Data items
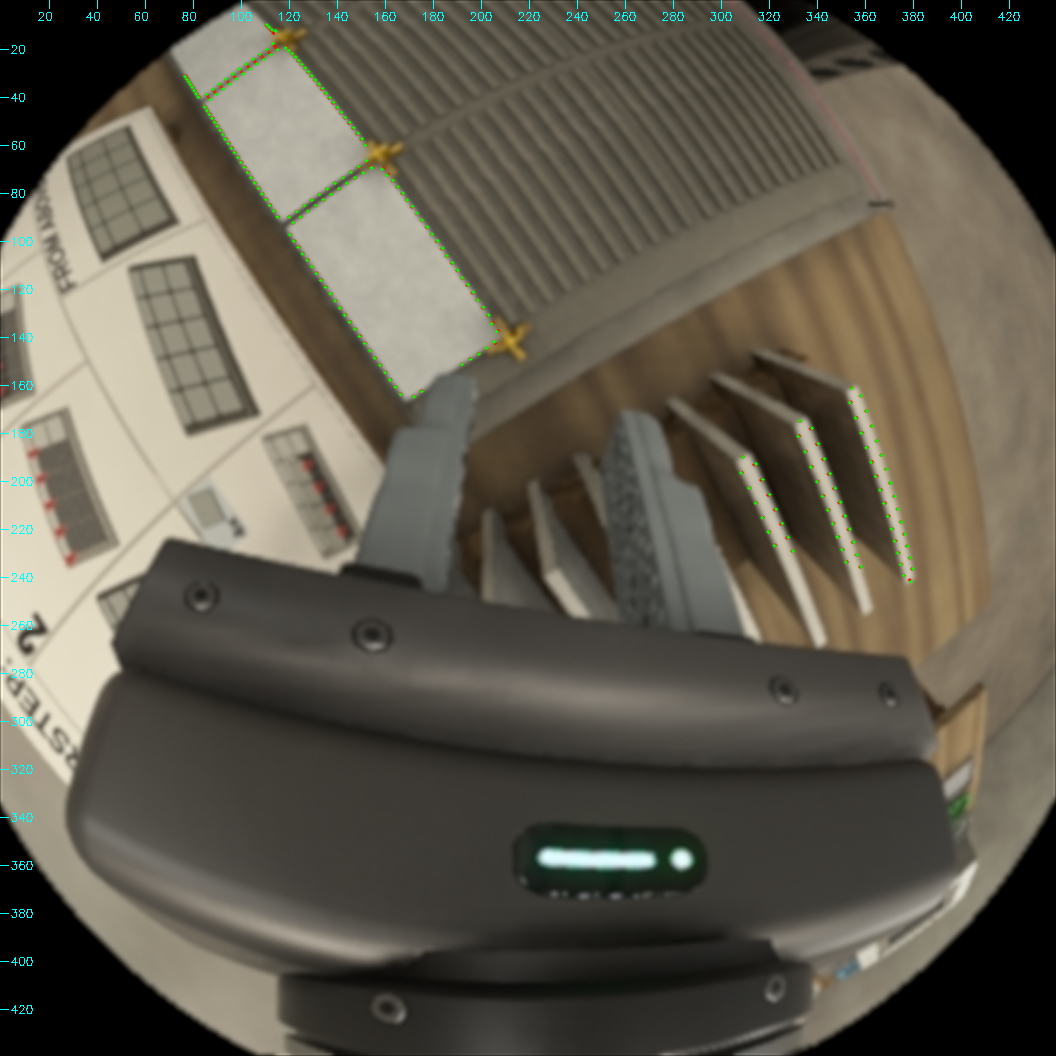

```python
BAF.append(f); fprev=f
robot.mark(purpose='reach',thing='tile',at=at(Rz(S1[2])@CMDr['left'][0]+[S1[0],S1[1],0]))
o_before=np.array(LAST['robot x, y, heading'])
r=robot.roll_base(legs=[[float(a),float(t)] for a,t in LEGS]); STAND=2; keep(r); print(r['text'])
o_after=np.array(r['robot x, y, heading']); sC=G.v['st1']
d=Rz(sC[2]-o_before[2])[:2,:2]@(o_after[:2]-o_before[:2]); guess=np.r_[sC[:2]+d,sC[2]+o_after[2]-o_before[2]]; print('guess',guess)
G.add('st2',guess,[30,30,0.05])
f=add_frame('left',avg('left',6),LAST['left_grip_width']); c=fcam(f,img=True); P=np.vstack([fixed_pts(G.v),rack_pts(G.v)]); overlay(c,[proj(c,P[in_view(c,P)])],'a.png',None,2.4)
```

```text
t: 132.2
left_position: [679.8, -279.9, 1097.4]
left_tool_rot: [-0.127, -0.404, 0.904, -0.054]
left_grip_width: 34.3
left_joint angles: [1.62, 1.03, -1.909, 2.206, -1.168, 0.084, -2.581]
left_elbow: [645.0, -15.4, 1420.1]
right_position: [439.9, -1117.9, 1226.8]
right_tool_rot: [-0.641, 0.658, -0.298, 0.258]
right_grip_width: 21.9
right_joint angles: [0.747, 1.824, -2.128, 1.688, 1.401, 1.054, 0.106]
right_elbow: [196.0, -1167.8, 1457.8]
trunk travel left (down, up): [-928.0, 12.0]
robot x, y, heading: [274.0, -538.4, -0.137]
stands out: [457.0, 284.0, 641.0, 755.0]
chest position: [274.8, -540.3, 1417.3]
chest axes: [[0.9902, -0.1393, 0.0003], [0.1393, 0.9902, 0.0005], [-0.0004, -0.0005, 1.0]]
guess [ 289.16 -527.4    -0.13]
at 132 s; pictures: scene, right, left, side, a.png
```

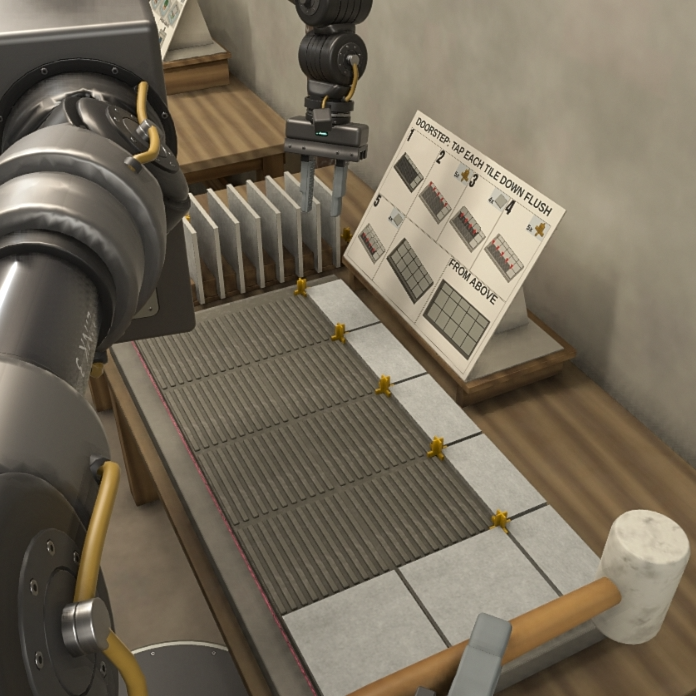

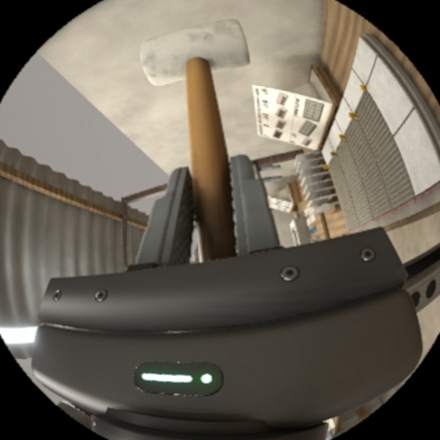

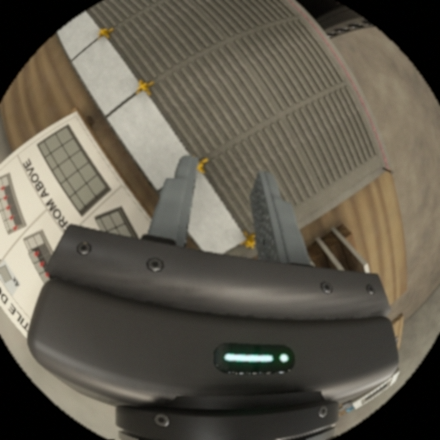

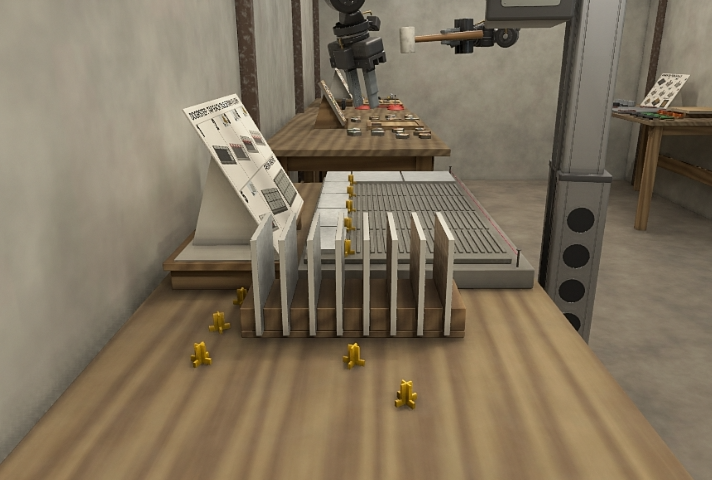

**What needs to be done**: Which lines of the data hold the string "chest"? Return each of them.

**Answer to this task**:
chest position: [274.8, -540.3, 1417.3]
chest axes: [[0.9902, -0.1393, 0.0003], [0.1393, 0.9902, 0.0005], [-0.0004, -0.0005, 1.0]]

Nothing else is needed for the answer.